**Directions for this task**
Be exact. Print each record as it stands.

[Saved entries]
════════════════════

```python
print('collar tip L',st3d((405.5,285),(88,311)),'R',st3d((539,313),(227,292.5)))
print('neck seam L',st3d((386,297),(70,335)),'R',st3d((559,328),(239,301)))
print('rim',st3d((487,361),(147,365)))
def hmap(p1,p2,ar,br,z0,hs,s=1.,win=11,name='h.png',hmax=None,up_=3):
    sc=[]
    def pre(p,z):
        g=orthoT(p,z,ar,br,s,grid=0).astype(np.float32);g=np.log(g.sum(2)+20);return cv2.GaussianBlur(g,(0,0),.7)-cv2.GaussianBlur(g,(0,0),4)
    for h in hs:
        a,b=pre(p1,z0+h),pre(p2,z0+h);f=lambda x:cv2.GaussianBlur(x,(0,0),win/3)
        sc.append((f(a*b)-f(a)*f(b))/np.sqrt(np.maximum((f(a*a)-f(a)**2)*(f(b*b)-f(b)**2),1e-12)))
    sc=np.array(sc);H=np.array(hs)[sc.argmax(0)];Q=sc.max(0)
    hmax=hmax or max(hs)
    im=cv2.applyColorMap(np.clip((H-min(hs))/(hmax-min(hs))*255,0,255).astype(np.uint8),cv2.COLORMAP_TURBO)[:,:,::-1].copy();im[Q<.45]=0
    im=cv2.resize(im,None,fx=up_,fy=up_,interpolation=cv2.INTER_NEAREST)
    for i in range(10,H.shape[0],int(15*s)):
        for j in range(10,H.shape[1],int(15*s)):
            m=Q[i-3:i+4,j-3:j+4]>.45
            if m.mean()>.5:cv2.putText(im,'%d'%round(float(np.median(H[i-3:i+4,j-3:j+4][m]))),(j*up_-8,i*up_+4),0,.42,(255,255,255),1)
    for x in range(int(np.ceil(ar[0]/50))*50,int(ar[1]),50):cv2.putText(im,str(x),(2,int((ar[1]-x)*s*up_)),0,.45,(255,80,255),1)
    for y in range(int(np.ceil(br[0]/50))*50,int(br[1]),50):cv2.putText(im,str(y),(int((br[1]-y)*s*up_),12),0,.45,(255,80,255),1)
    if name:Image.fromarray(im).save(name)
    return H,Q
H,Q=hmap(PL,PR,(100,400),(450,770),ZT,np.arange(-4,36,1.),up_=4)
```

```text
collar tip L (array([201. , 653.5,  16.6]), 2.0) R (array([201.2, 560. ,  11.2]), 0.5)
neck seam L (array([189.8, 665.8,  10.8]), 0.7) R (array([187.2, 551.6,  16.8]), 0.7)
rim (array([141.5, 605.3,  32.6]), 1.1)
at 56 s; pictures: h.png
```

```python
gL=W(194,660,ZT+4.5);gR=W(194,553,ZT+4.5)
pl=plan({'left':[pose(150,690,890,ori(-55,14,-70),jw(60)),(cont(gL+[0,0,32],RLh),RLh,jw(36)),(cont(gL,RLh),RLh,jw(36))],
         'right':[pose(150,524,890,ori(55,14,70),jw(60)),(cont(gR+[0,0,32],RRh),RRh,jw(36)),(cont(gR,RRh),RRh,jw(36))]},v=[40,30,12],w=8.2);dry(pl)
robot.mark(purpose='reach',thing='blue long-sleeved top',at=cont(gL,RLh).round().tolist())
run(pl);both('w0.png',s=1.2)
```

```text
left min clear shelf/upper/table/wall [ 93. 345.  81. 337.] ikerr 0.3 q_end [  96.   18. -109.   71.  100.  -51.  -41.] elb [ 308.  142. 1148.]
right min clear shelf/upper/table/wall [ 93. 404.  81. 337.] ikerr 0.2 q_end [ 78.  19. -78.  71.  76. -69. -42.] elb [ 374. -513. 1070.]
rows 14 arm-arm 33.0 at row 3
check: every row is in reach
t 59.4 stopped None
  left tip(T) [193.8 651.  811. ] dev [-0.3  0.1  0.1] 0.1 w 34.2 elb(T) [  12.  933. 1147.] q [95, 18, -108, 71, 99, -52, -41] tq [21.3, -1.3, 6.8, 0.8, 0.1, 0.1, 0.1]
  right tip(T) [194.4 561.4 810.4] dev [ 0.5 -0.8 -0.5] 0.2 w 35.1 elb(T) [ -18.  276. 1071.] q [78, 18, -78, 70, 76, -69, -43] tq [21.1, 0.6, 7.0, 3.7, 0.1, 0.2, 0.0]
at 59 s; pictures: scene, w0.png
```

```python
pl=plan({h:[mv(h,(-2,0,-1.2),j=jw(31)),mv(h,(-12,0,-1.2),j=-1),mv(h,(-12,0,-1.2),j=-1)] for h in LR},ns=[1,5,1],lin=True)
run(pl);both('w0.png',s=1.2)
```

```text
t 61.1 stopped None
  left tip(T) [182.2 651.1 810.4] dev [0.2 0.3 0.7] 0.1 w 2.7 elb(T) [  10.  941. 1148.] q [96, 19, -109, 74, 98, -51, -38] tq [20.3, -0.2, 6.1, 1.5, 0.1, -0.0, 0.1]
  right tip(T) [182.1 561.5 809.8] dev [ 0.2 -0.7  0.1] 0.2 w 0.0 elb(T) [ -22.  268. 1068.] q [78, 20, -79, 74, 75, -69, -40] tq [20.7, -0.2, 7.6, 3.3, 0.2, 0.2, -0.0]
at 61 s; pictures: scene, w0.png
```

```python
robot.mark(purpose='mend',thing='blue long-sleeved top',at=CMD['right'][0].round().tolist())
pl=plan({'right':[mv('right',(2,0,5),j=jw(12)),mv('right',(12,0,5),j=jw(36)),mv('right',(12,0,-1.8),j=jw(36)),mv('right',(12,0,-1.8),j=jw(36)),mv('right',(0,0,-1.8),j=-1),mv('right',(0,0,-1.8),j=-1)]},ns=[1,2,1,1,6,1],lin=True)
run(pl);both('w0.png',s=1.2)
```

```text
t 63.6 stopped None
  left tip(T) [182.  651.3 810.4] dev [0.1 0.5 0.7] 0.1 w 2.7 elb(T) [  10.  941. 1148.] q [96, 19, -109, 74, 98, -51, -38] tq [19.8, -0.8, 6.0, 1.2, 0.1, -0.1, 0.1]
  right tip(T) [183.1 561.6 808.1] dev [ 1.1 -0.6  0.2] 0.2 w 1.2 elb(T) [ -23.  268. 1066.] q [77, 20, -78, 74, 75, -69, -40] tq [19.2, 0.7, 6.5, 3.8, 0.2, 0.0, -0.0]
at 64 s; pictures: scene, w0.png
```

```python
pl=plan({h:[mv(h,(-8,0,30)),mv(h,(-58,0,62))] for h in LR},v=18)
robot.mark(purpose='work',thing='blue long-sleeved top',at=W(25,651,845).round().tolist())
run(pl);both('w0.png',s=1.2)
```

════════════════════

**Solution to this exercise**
```python
print('collar tip L',st3d((405.5,285),(88,311)),'R',st3d((539,313),(227,292.5)))
print('neck seam L',st3d((386,297),(70,335)),'R',st3d((559,328),(239,301)))
print('rim',st3d((487,361),(147,365)))
def hmap(p1,p2,ar,br,z0,hs,s=1.,win=11,name='h.png',hmax=None,up_=3):
    sc=[]
    def pre(p,z):
        g=orthoT(p,z,ar,br,s,grid=0).astype(np.float32);g=np.log(g.sum(2)+20);return cv2.GaussianBlur(g,(0,0),.7)-cv2.GaussianBlur(g,(0,0),4)
    for h in hs:
        a,b=pre(p1,z0+h),pre(p2,z0+h);f=lambda x:cv2.GaussianBlur(x,(0,0),win/3)
        sc.append((f(a*b)-f(a)*f(b))/np.sqrt(np.maximum((f(a*a)-f(a)**2)*(f(b*b)-f(b)**2),1e-12)))
    sc=np.array(sc);H=np.array(hs)[sc.argmax(0)];Q=sc.max(0)
    hmax=hmax or max(hs)
    im=cv2.applyColorMap(np.clip((H-min(hs))/(hmax-min(hs))*255,0,255).astype(np.uint8),cv2.COLORMAP_TURBO)[:,:,::-1].copy();im[Q<.45]=0
    im=cv2.resize(im,None,fx=up_,fy=up_,interpolation=cv2.INTER_NEAREST)
    for i in range(10,H.shape[0],int(15*s)):
        for j in range(10,H.shape[1],int(15*s)):
            m=Q[i-3:i+4,j-3:j+4]>.45
            if m.mean()>.5:cv2.putText(im,'%d'%round(float(np.median(H[i-3:i+4,j-3:j+4][m]))),(j*up_-8,i*up_+4),0,.42,(255,255,255),1)
    for x in range(int(np.ceil(ar[0]/50))*50,int(ar[1]),50):cv2.putText(im,str(x),(2,int((ar[1]-x)*s*up_)),0,.45,(255,80,255),1)
    for y in range(int(np.ceil(br[0]/50))*50,int(br[1]),50):cv2.putText(im,str(y),(int((br[1]-y)*s*up_),12),0,.45,(255,80,255),1)
    if name:Image.fromarray(im).save(name)
    return H,Q
H,Q=hmap(PL,PR,(100,400),(450,770),ZT,np.arange(-4,36,1.),up_=4)
```

```text
collar tip L (array([201. , 653.5,  16.6]), 2.0) R (array([201.2, 560. ,  11.2]), 0.5)
neck seam L (array([189.8, 665.8,  10.8]), 0.7) R (array([187.2, 551.6,  16.8]), 0.7)
rim (array([141.5, 605.3,  32.6]), 1.1)
at 56 s; pictures: h.png
```

```python
gL=W(194,660,ZT+4.5);gR=W(194,553,ZT+4.5)
pl=plan({'left':[pose(150,690,890,ori(-55,14,-70),jw(60)),(cont(gL+[0,0,32],RLh),RLh,jw(36)),(cont(gL,RLh),RLh,jw(36))],
         'right':[pose(150,524,890,ori(55,14,70),jw(60)),(cont(gR+[0,0,32],RRh),RRh,jw(36)),(cont(gR,RRh),RRh,jw(36))]},v=[40,30,12],w=8.2);dry(pl)
robot.mark(purpose='reach',thing='blue long-sleeved top',at=cont(gL,RLh).round().tolist())
run(pl);both('w0.png',s=1.2)
```

```text
left min clear shelf/upper/table/wall [ 93. 345.  81. 337.] ikerr 0.3 q_end [  96.   18. -109.   71.  100.  -51.  -41.] elb [ 308.  142. 1148.]
right min clear shelf/upper/table/wall [ 93. 404.  81. 337.] ikerr 0.2 q_end [ 78.  19. -78.  71.  76. -69. -42.] elb [ 374. -513. 1070.]
rows 14 arm-arm 33.0 at row 3
check: every row is in reach
t 59.4 stopped None
  left tip(T) [193.8 651.  811. ] dev [-0.3  0.1  0.1] 0.1 w 34.2 elb(T) [  12.  933. 1147.] q [95, 18, -108, 71, 99, -52, -41] tq [21.3, -1.3, 6.8, 0.8, 0.1, 0.1, 0.1]
  right tip(T) [194.4 561.4 810.4] dev [ 0.5 -0.8 -0.5] 0.2 w 35.1 elb(T) [ -18.  276. 1071.] q [78, 18, -78, 70, 76, -69, -43] tq [21.1, 0.6, 7.0, 3.7, 0.1, 0.2, 0.0]
at 59 s; pictures: scene, w0.png
```

```python
pl=plan({h:[mv(h,(-2,0,-1.2),j=jw(31)),mv(h,(-12,0,-1.2),j=-1),mv(h,(-12,0,-1.2),j=-1)] for h in LR},ns=[1,5,1],lin=True)
run(pl);both('w0.png',s=1.2)
```

```text
t 61.1 stopped None
  left tip(T) [182.2 651.1 810.4] dev [0.2 0.3 0.7] 0.1 w 2.7 elb(T) [  10.  941. 1148.] q [96, 19, -109, 74, 98, -51, -38] tq [20.3, -0.2, 6.1, 1.5, 0.1, -0.0, 0.1]
  right tip(T) [182.1 561.5 809.8] dev [ 0.2 -0.7  0.1] 0.2 w 0.0 elb(T) [ -22.  268. 1068.] q [78, 20, -79, 74, 75, -69, -40] tq [20.7, -0.2, 7.6, 3.3, 0.2, 0.2, -0.0]
at 61 s; pictures: scene, w0.png
```

```python
robot.mark(purpose='mend',thing='blue long-sleeved top',at=CMD['right'][0].round().tolist())
pl=plan({'right':[mv('right',(2,0,5),j=jw(12)),mv('right',(12,0,5),j=jw(36)),mv('right',(12,0,-1.8),j=jw(36)),mv('right',(12,0,-1.8),j=jw(36)),mv('right',(0,0,-1.8),j=-1),mv('right',(0,0,-1.8),j=-1)]},ns=[1,2,1,1,6,1],lin=True)
run(pl);both('w0.png',s=1.2)
```

```text
t 63.6 stopped None
  left tip(T) [182.  651.3 810.4] dev [0.1 0.5 0.7] 0.1 w 2.7 elb(T) [  10.  941. 1148.] q [96, 19, -109, 74, 98, -51, -38] tq [19.8, -0.8, 6.0, 1.2, 0.1, -0.1, 0.1]
  right tip(T) [183.1 561.6 808.1] dev [ 1.1 -0.6  0.2] 0.2 w 1.2 elb(T) [ -23.  268. 1066.] q [77, 20, -78, 74, 75, -69, -40] tq [19.2, 0.7, 6.5, 3.8, 0.2, 0.0, -0.0]
at 64 s; pictures: scene, w0.png
```

```python
pl=plan({h:[mv(h,(-8,0,30)),mv(h,(-58,0,62))] for h in LR},v=18)
robot.mark(purpose='work',thing='blue long-sleeved top',at=W(25,651,845).round().tolist())
run(pl);both('w0.png',s=1.2)
```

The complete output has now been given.